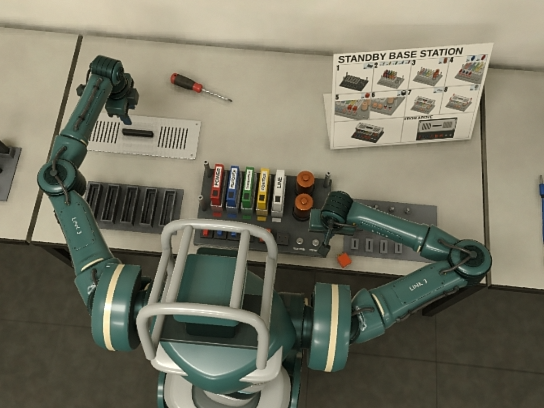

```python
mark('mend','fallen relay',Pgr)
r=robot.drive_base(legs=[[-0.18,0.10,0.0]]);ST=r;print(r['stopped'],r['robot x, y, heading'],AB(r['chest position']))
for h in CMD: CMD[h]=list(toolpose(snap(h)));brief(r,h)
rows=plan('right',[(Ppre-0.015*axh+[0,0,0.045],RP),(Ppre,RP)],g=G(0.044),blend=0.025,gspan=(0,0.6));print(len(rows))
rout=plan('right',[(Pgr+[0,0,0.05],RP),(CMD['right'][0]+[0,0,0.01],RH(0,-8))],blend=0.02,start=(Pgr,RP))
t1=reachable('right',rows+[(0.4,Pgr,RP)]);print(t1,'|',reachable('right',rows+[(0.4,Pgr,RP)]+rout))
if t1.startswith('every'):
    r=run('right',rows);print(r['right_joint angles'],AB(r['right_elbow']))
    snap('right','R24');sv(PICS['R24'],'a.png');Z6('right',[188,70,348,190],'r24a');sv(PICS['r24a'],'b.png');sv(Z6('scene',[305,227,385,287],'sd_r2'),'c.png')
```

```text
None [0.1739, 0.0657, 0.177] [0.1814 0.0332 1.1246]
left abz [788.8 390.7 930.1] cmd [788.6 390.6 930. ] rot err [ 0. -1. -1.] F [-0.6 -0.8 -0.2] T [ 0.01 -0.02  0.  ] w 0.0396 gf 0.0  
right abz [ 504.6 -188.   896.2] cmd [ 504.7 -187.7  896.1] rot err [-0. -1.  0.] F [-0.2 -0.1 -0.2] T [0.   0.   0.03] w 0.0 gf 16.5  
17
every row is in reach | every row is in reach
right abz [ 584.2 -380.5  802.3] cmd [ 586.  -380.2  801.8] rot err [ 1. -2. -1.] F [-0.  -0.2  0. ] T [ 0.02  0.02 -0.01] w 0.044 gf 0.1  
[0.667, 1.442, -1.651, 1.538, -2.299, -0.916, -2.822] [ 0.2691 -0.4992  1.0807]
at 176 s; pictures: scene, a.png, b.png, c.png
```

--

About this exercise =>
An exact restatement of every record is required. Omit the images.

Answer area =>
```python
mark('mend','fallen relay',Pgr)
r=robot.drive_base(legs=[[-0.18,0.10,0.0]]);ST=r;print(r['stopped'],r['robot x, y, heading'],AB(r['chest position']))
for h in CMD: CMD[h]=list(toolpose(snap(h)));brief(r,h)
rows=plan('right',[(Ppre-0.015*axh+[0,0,0.045],RP),(Ppre,RP)],g=G(0.044),blend=0.025,gspan=(0,0.6));print(len(rows))
rout=plan('right',[(Pgr+[0,0,0.05],RP),(CMD['right'][0]+[0,0,0.01],RH(0,-8))],blend=0.02,start=(Pgr,RP))
t1=reachable('right',rows+[(0.4,Pgr,RP)]);print(t1,'|',reachable('right',rows+[(0.4,Pgr,RP)]+rout))
if t1.startswith('every'):
    r=run('right',rows);print(r['right_joint angles'],AB(r['right_elbow']))
    snap('right','R24');sv(PICS['R24'],'a.png');Z6('right',[188,70,348,190],'r24a');sv(PICS['r24a'],'b.png');sv(Z6('scene',[305,227,385,287],'sd_r2'),'c.png')
```

```text
None [0.1739, 0.0657, 0.177] [0.1814 0.0332 1.1246]
left abz [788.8 390.7 930.1] cmd [788.6 390.6 930. ] rot err [ 0. -1. -1.] F [-0.6 -0.8 -0.2] T [ 0.01 -0.02  0.  ] w 0.0396 gf 0.0  
right abz [ 504.6 -188.   896.2] cmd [ 504.7 -187.7  896.1] rot err [-0. -1.  0.] F [-0.2 -0.1 -0.2] T [0.   0.   0.03] w 0.0 gf 16.5  
17
every row is in reach | every row is in reach
right abz [ 584.2 -380.5  802.3] cmd [ 586.  -380.2  801.8] rot err [ 1. -2. -1.] F [-0.  -0.2  0. ] T [ 0.02  0.02 -0.01] w 0.044 gf 0.1  
[0.667, 1.442, -1.651, 1.538, -2.299, -0.916, -2.822] [ 0.2691 -0.4992  1.0807]
at 176 s; pictures: scene, a.png, b.png, c.png
```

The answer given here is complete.